I've been using tar with its "--use-compress-prog=pbzip2" function to archive my files then compress them with pbzip2 to get an "*.tar.bz" archive.

Afterwards I checked the resulting file with pbzip2's "-t" switch, and it passed the test. However, to great surprise, I got "file incomplete" or other integrity errors when trying to extract the archive!

Is it because there might be something wrong with the tar file, but not when it was compressed by pbzip2? If so, is there a way to check the tar file itself? If not, what other problem might this be? Also, are there ways to recover data from tar files with errors?

I am afraid I might have already lost some important data through this process...

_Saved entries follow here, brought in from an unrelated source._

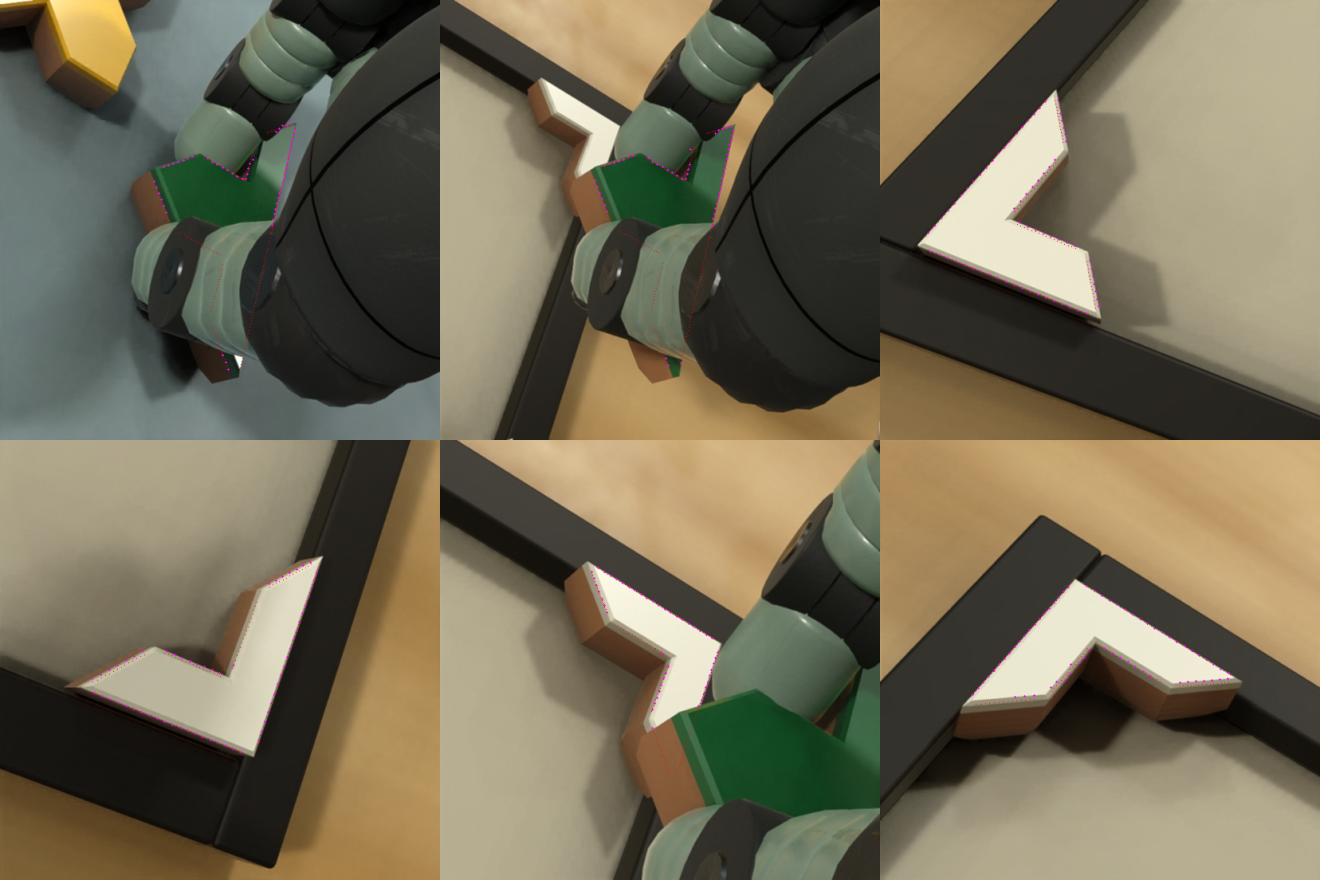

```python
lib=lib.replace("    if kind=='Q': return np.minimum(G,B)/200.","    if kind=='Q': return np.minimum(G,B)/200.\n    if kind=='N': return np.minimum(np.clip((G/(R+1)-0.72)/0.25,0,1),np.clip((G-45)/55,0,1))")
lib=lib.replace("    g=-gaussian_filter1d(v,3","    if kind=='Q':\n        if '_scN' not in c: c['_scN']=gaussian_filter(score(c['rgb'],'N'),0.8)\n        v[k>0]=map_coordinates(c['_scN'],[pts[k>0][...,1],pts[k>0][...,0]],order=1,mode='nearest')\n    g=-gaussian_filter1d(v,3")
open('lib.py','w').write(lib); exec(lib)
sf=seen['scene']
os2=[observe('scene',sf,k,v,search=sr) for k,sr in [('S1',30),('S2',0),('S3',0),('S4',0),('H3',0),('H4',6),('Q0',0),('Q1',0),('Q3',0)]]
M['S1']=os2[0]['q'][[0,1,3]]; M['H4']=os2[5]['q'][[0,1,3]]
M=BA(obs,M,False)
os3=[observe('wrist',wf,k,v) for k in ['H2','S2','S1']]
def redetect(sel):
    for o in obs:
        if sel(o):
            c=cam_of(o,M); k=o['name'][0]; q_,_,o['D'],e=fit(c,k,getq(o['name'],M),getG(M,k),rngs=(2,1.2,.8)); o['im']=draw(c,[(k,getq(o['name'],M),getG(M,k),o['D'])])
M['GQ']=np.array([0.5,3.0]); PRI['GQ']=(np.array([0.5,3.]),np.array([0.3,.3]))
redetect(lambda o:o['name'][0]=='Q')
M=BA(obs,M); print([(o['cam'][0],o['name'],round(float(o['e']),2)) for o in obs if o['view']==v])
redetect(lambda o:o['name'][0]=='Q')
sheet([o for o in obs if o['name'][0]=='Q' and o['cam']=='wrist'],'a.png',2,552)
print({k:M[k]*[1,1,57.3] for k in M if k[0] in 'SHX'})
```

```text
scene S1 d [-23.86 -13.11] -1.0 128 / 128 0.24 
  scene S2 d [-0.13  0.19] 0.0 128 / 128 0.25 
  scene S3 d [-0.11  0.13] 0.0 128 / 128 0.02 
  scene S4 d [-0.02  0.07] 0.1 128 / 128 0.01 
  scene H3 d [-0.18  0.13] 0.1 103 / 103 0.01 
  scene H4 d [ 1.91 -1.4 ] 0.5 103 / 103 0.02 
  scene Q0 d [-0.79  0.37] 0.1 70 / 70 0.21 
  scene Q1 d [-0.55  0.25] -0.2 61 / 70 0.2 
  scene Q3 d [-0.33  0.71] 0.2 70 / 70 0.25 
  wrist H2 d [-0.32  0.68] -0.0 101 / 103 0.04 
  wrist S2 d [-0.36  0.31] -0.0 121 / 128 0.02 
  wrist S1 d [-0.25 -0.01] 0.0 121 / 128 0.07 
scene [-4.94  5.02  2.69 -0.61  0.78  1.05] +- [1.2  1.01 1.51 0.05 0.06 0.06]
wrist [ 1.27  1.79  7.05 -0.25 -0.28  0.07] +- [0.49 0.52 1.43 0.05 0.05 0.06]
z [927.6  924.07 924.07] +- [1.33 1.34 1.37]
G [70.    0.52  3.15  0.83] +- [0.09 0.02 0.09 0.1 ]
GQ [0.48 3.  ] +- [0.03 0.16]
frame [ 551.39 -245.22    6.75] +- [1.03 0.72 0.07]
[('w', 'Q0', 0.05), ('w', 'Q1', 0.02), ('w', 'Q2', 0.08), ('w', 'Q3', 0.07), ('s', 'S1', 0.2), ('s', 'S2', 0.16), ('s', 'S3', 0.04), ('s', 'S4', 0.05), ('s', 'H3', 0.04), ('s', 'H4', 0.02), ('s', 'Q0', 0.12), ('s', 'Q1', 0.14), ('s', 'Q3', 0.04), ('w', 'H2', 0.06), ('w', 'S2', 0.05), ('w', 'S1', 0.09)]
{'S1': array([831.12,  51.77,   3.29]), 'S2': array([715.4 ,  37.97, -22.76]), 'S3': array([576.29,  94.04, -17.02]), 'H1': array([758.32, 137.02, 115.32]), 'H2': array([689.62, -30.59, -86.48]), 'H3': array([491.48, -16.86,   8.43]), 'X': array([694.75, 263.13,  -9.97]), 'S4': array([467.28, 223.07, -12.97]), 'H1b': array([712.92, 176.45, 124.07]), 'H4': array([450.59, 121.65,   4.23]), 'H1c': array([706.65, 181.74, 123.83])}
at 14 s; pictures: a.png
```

The point is, I would like to know a method to test the integrity of my archives after they are created.

  • 2
    Try uncompressing with normal bunzip2 instead of pbzip2. Also there are alternative programs for tar such as 'star' or Winrar
    – golimar
    Apr 19, 2012 at 14:45
  • 3
    Please post the commands you are running. Did you pass --use-compress-prog=pbzip2 when doing the extraction?
    – Mikel
    Apr 19, 2012 at 14:50
  • Hello. I just like to know a way to test the integrity of a tar archive after it has been created and compress via bzip2.
    – hpy
    Apr 19, 2012 at 23:44

2 Answers 2


First test bzip2 compression, It should output OK.

bzip2 -tv FILE.tar.bz2

Next uncompress the tarball, to get just the tar.

bunzip2 FILE.tar.bz2

Finally verify the tar file,

tar -tvWf FILE.tar

Truthfully the best indicator of a problem, is a failed extraction. Hopefully you can narrow down the cause. I should also mention I have had the occasional archive fail verification, yet still correctly extract.

  • 2
    Very glad I was able to point you towards your path! Apr 20, 2012 at 19:22
  • sadly bzip2 -tv takes about as long as decompression, I wish there was a way to test possibly truncated files faster
    – user30750
    Jan 21, 2013 at 15:07
  • 1
    Instead of extracting the .tar.bz2 file, you can also use tar's -j switch in addition to tvfW, which (in sufficiently recent version) can directly read bzip2 files Oct 30, 2013 at 9:25
  • @TobiasKienzler, you're absolutely correct about using tar options together, it's faster, and it was also my first thought.... But considering the OP was being somewhat 'unconventional' with his compression options, I thought it may be best to additionally verify the bzip2 compression. As combining the options would specifically verify the tar, decompressing the bzip2, hence pre-assuming its compression was already valid. Nov 4, 2013 at 23:57
  • @TobiasKienzler, but yea if it's just the tar itself in question, the extra step is unnecessary. So I +1'd your comment, as it's normally the prefered action. Nov 5, 2013 at 0:00

In addition to the solutions above, you always can use pipes with tar:

pbzip2 -dc FILE.tar.bz2 | tar -tvfW -
  • 1
    why the downvote? Please explain...
    – sekmo
    Apr 20, 2016 at 15:47
  • @sekmo On CentOS (and probably other distros with GNU tar), xz -dc file.tar.xz | tar -tvWf - gives the error cannot verify stdin/stdout archive. (I changed the order of the options because tar -tvfW - tries to read from a file called W with the error W: cannot open.)